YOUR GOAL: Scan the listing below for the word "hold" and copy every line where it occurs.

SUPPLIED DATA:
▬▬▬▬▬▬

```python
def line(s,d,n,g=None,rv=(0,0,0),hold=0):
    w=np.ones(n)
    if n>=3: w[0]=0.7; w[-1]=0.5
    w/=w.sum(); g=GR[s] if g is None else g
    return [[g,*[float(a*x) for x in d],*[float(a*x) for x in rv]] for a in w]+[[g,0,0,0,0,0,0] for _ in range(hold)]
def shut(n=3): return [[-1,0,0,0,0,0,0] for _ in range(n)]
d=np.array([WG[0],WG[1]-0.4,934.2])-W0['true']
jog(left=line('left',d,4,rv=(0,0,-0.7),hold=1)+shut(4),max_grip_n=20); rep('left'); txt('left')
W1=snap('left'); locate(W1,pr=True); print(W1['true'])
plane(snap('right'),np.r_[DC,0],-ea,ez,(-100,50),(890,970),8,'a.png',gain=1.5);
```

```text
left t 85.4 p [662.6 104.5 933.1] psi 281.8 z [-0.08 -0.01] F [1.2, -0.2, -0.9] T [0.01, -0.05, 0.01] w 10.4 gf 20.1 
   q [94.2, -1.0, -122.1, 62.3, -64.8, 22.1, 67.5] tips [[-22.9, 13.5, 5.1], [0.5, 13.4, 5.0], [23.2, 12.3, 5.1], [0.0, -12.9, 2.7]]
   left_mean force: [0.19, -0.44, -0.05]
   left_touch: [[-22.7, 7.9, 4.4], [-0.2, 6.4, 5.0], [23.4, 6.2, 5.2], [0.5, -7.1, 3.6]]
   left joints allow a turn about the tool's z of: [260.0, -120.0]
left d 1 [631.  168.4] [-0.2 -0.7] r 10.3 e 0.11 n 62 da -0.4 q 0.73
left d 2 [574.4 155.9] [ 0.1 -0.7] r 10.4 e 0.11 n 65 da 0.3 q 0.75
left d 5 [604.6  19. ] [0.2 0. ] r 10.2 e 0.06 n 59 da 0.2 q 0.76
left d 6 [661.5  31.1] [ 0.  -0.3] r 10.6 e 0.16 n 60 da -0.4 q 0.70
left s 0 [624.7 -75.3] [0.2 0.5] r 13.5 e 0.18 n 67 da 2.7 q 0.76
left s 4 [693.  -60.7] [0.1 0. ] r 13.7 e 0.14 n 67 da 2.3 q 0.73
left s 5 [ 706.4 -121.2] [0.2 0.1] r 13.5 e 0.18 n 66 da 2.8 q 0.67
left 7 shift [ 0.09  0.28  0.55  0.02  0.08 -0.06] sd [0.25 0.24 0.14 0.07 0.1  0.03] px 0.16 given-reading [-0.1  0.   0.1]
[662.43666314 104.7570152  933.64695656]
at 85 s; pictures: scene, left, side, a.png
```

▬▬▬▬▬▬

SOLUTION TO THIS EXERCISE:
def line(s,d,n,g=None,rv=(0,0,0),hold=0):
    return [[g,*[float(a*x) for x in d],*[float(a*x) for x in rv]] for a in w]+[[g,0,0,0,0,0,0] for _ in range(hold)]
jog(left=line('left',d,4,rv=(0,0,-0.7),hold=1)+shut(4),max_grip_n=20); rep('left'); txt('left')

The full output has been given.